Bill's Notes

[Industrialblog, July 14, 2004]
On the difference between civil/rites precepts and the moral law of the Old Testament
In this letter to an Episcopal bishop in Hawaii, the letter writer gives a terrific explanation of the New Testament's understanding of the Old Testament law.

One thing same-sex rite proponents in the Episcopal Church have argued is something along the lines of, "If you listen to the laws on homosexuality in Leviticus, you better not be wearing a shirt out of two different kinds of fabrics." This refers to some of the more legalistic prohibitions in the Old Testament.

That "Leviticus doesn't matter anymore" argument of course is rooted in a fundamental misunderstanding of what Jesus did to the law through His incarnation, ministry, crucifixion and resurrection.

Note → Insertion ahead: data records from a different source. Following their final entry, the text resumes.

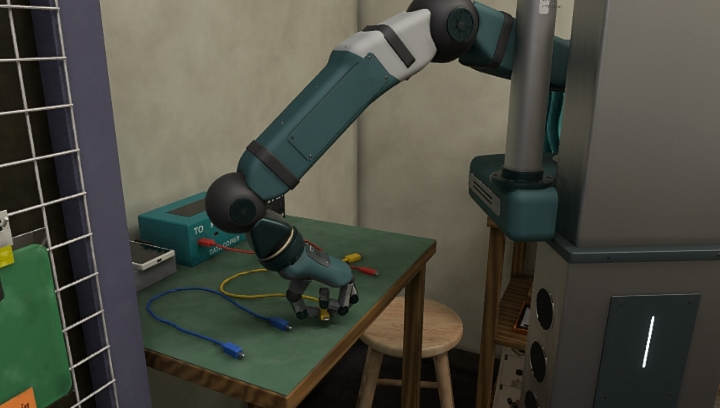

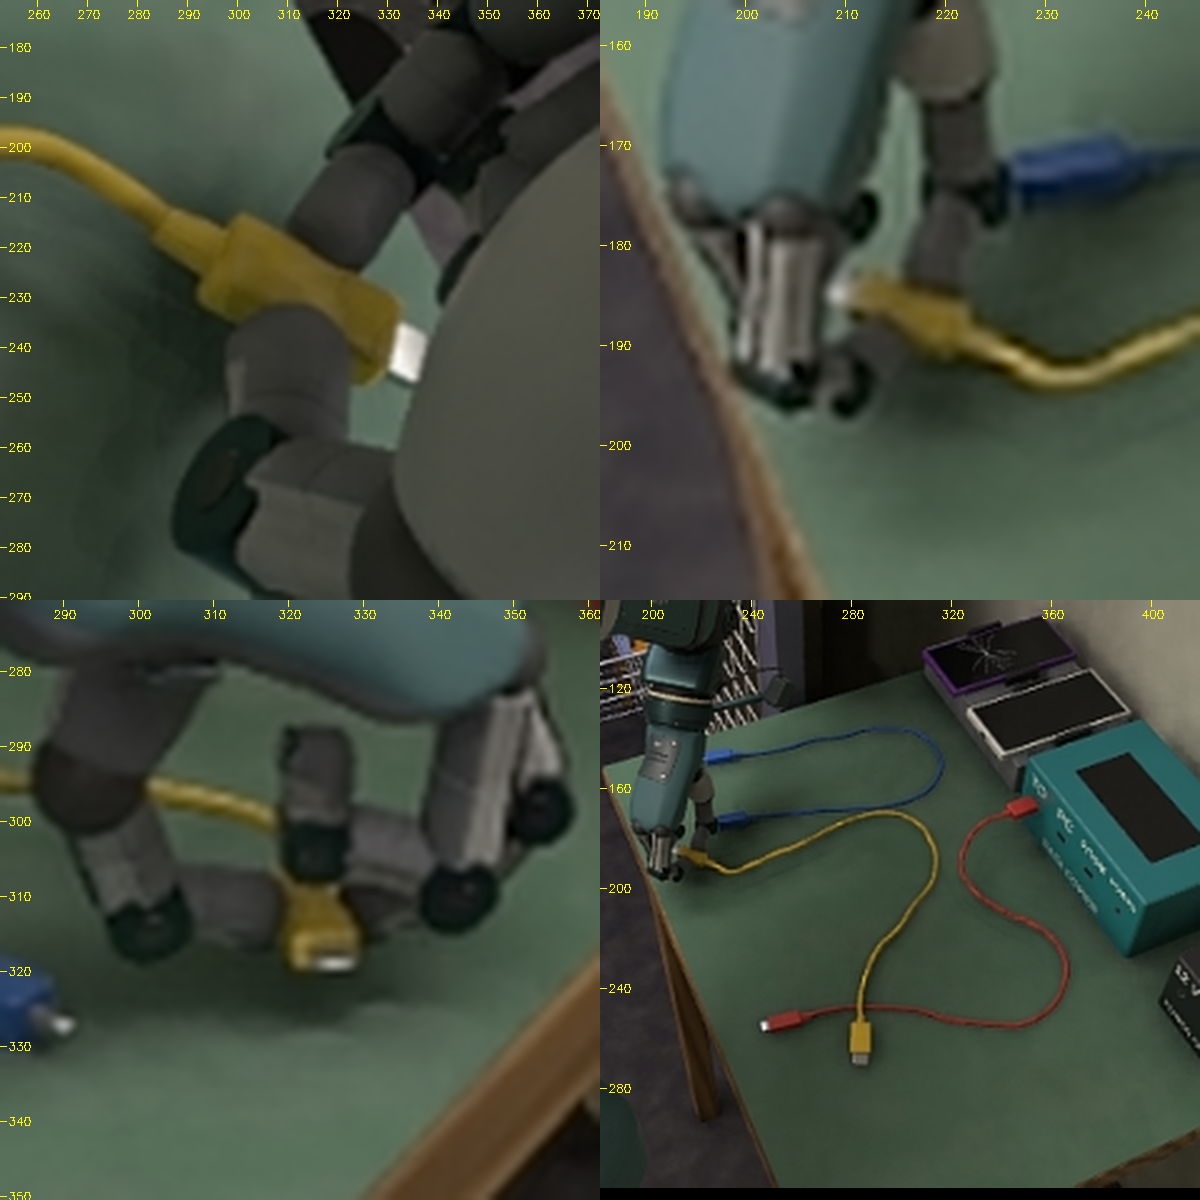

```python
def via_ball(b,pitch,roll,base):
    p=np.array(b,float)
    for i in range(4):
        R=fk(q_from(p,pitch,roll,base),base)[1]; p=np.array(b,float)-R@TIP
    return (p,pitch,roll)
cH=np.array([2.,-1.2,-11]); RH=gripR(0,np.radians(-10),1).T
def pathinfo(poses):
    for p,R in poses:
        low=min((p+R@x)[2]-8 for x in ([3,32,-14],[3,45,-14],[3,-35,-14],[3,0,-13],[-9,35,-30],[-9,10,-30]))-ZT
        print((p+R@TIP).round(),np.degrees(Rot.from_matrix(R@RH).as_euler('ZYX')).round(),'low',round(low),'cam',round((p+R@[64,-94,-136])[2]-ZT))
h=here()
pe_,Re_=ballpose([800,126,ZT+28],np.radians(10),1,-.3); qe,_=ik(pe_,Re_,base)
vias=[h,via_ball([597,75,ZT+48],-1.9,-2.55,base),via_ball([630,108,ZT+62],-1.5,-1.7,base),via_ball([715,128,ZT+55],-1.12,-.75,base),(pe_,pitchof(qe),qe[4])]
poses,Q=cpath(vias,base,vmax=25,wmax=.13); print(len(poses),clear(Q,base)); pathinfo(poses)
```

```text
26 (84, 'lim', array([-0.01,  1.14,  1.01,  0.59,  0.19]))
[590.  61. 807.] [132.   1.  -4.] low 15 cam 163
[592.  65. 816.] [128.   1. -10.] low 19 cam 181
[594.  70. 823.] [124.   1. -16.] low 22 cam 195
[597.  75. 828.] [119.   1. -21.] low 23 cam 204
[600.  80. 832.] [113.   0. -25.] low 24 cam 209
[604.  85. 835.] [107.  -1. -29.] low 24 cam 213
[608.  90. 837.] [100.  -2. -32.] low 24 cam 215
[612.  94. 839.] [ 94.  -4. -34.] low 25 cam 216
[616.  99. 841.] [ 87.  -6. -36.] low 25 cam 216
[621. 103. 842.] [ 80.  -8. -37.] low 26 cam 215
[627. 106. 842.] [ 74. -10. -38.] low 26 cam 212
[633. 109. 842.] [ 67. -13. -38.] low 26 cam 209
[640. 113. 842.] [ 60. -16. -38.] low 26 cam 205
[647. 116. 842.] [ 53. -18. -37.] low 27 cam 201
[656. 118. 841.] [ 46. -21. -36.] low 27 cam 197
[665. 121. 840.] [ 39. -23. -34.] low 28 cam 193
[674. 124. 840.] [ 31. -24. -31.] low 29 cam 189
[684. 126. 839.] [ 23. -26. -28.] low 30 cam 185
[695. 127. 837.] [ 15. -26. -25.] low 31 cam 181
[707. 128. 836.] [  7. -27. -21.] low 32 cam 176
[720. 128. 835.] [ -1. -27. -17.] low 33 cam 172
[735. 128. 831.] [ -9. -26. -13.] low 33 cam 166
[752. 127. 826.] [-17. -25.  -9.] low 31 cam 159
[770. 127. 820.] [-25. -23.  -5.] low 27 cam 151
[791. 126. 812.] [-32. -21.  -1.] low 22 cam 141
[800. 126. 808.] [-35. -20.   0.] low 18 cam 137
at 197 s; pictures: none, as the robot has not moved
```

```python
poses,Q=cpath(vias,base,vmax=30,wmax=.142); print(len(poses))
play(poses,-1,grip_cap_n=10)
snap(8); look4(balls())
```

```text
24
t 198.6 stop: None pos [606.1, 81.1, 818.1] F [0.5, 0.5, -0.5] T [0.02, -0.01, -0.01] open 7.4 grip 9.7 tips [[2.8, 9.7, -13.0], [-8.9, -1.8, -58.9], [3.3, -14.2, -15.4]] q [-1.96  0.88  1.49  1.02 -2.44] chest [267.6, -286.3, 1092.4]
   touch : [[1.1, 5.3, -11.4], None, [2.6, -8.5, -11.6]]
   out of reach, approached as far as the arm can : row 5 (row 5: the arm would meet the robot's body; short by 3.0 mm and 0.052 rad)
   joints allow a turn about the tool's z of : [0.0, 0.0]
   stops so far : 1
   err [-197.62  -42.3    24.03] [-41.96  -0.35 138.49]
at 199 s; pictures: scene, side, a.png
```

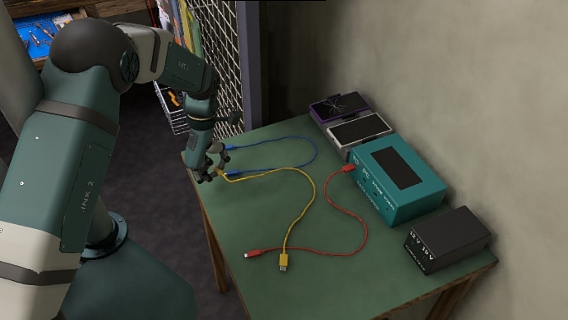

[T]he important distinction, worked out in blood and travail through the many European and English religious struggles, [is] between the RITES and CIVIL PRECEPTS of the Old Testament, and the MORAL Commandments. Our church agreed at its founding, in 1801, that the former two are not, but that the latter are, BINDING ON THE CHRISTIAN. That is to say, it is not the ancient social or political order, nor the particular forms of punishment, nor the food rituals, nor the master-slave relationships, nor any "ritual purity" precepts of the Hebrew Bible that we are to follow. But our church's founders agreed, in the Articles of Religion, that in our voluntary actions in our relation to others, we Christians are to follow the MORAL Commandments of the Hebrew Bible (Articles of Religion, VII, BCP p. 869, and in attachment to this e-mail). These articles, I believe, have never been officially rescinded.

Christ came not to abolish the law, but to fulfill it. His men, liked David's, plucked grain, and He Himself healed, on the Sabbath. This was His open disregard of certain CIVIL PRECEPTS, namely, what to do or not to do, on a certain day of the week. Christ saved an adulteress from a stoning: but he told her to "go and sin no more." He shamed the judges into withholding an awful, though scriptural, punishment. But He did not tell her that her MORAL sin was no more a sin! Yes, he disregarded the CIVIL PRECEPT that an adulteress should be stoned, yes he disregarded many of the cleanliness RITES, and associated with the unrighteous, but he drove the MORAL understanding of life to a deeper level: lusting in our heart is already adultery!